Joint 120th Annual Cordilleran/74th Annual Rocky Mountain Section Meeting - 2024

Paper No. 6-4
Presentation Time: 9:00 AM-5:30 PM

GEOLOGY AND STABLE CARBON ISOTOPES OF THE RUBY GRAPHITE DEPOSIT, BEAVERHEAD COUNTY, MONTANA


TAYLOR, Mikayla1, GAMMONS, Christopher1 and CHILDS, John2, (1)Department of Geological Engineering, Montana Technological University, 1300 W Park St., Butte, MT 59701, (2)Childs Geoscience Inc., 1700 West koch Street, Suite 6, Bozeman, MT 59715

The Ruby Graphite deposit, formerly known as the Crystal Graphite Mine, produced 2400 tons of high-quality crystalline graphite between 1902 and 1950, making it one of the larger historic graphite producers in the United States.

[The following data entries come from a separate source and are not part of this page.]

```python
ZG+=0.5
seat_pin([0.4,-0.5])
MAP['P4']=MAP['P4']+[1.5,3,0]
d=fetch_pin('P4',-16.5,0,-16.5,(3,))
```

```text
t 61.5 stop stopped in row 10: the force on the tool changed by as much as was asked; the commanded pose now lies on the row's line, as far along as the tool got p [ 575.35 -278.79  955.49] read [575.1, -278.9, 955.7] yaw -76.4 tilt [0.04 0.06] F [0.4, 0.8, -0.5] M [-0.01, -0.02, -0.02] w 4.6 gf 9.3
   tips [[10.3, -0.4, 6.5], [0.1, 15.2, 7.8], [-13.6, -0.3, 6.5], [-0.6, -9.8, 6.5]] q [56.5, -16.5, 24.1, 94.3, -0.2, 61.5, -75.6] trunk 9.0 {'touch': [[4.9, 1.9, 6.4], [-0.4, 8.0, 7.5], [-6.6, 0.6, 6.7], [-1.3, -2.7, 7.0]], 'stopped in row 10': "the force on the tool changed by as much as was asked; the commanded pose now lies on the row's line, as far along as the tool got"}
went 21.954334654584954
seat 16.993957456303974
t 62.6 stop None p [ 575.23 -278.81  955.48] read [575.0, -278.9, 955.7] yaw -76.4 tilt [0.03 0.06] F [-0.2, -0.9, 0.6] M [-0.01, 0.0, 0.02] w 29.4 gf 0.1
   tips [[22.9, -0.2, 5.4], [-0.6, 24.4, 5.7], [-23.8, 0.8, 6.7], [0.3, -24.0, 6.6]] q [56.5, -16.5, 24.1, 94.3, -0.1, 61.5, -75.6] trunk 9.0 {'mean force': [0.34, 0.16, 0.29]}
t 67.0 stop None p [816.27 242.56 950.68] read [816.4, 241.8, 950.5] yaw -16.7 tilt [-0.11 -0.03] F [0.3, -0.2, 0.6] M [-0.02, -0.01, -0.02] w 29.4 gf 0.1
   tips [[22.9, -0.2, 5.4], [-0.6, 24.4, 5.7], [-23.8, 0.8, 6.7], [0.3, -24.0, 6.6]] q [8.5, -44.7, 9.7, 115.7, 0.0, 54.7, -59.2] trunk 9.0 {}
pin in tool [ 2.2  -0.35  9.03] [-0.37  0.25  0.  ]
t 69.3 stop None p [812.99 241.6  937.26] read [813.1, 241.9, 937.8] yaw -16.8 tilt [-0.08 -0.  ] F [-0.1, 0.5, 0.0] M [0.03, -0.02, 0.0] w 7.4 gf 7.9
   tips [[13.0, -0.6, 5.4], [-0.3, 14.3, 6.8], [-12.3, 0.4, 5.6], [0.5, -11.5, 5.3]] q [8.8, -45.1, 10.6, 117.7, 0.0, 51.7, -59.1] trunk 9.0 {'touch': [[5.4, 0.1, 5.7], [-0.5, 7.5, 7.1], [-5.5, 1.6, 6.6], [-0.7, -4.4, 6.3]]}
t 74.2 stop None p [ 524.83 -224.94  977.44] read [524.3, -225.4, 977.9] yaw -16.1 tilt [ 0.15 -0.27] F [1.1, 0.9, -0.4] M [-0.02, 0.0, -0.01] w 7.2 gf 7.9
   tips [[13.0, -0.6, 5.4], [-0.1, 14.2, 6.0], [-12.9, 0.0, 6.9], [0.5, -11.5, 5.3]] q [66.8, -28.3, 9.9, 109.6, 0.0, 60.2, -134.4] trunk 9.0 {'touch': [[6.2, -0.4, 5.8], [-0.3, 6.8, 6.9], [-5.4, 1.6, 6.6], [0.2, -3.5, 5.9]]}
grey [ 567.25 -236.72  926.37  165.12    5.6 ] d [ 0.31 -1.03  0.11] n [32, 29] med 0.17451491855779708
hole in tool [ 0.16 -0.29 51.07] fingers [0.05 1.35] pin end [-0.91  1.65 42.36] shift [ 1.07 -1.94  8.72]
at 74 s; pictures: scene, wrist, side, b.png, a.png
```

The deposit, located in the southern Ruby Mountains of southwest Montana, is hosted by > 2.1 Ga metasedimentary rocks that experienced sillimanite-grade regional metamorphism. The graphite occurs as disseminations in calcitic marble (“flake” graphite), and as veins and replacements (“lump” or “vein” graphite) cutting granite pegmatite, marble, calc-silicate gneiss, and biotite gneiss. At one location, pods and veins of graphite occur within a skarn assemblage of coarse grained actinolite-clinopyroxene-clinozoisite. This skarn is limited in extent, and its relationship with the surrounding gneissic country rock is undetermined. Using a cavity ring-down spectrometer, the d13C values of 12 lump graphite and 2 flake graphite samples are -8.2 to -5.6‰ (avg. -6.5‰) and -6.7 to -5.3‰ (avg. -6.0‰), respectively. As yet, no statistical differences can be found in d13C for graphite from different modes of occurrence. The d13C of calcite marble cropping out near the graphite occurrences is -1.3 to 0.0 ‰ (n = 4), values that are typical of marine limestone. If we assume that the graphite was in carbon-isotopic equilibrium with the marbles, then this amount of isotopic separation corresponds to a temperature of 440 to 540°C, depending on the choice of experimental fractionation data. This temperature range is 120 to 300°C lower than the estimated peak temperature of metamorphism in the Ruby Mountains, which suggests that the graphite likely formed during a younger, retrograde event. There are few clues remaining as to the nature of the fluids involved in this event, however, since the veins are almost pure graphite, and there is little evidence of hydrothermal alteration, apart from the one isolated skarn deposit. Examination of hand samples and thin sections shows that some graphite preferentially replaces precursor minerals that contain ferrous iron, such as biotite and garnet. Locally, deposition of graphite could have been a redox reaction: 4Fe2+ + 4H+ + CO2 = C + 4Fe3+ + 2H2O. Other mechanisms are possible and are being evaluated.